BEIRUT: Visiting US envoy Tom Barrack said on Monday that disarming Hezbollah was a domestic issue, as Washington presses the new authorities for action after the group was weakened by war with Israel.

“The Hezbollah disarmament… is something that is so internal,” Barrack told a press conference in Beirut after meeting Prime Minister Nawaf Salam, adding that if it didn’t happen it would be “disappointing”.

Lebanese leaders who took office in the aftermath of more than a year of hostilities including two months of open war between Israel and Hezbollah have vowed a state monopoly on bearing arms, while demanding Israel comply with a November ceasefire.

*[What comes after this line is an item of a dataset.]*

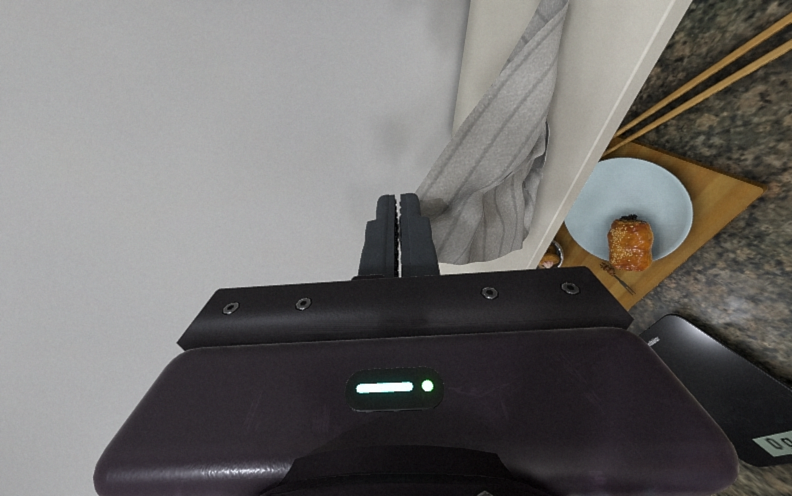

Israel has repeatedly bombed Lebanon, mainly saying it is targeting Hezbollah operatives and infrastructure, and has warned it will continue to strike until the group has been disarmed.

Barrack said the November cessation of hostilities between Israel and Hezbollah “didn’t work”.

Washington cannot ‘compel’ Israel to ‘do anything’

“America is not here to compel Israel to do anything. We’re here to use our influence to bring calm minds together to come to a conclusion,” he added.

Last month, Barrack asked Lebanese leaders to formally commit to disarming Hezbollah, the only group that retained its weapons after Lebanon’s 1975-1990 civil war.

“Your leaders have been more than helpful,” he said on his second visit to Beirut this month, adding that “the reforms that are happening… are amazingly plausible and significant”.

Barrack met with Lebanese President Joseph Aoun who gave the envoy a “draft comprehensive memorandum for implementing Lebanon’s pledges” since the ceasefire, a presidency statement said.

The draft emphasised the need to extend state authority to the entire country, restrict the bearing of weapons to the army and ensure “decisions of war and peace” rest with Lebanese constitutional authorities, according to the presidency statement.

Under the ceasefire agreement, Hezbollah was to pull its fighters back north of the Litani river, about 30 kilometres (20 miles) from the Israeli border, leaving the Lebanese army and United Nations peacekeepers as the only armed parties in the region.

Israel was to fully withdraw its troops from the country but has kept them in five areas it deems strategic.

On Friday, Hezbollah chief Naim Qassem said his group was not ready to lay down its arms before an “existential threat” to Lebanon, adding that “we will not surrender to Israel”. The US “disarmament plan now, at this stage… is for Israel,” Qassem said.

“We are ready for any action that leads to a Lebanese understanding… but for Israel and America, we will not do this under any type of threat,” he said.

No US guarantees

Washington cannot “compel” Israel to do anything, U.S. special envoy Thomas Barrack said, in response to a reporter’s question about Lebanese demands that the US gu­­arantees a halt to Israeli strikes on Lebanese territory.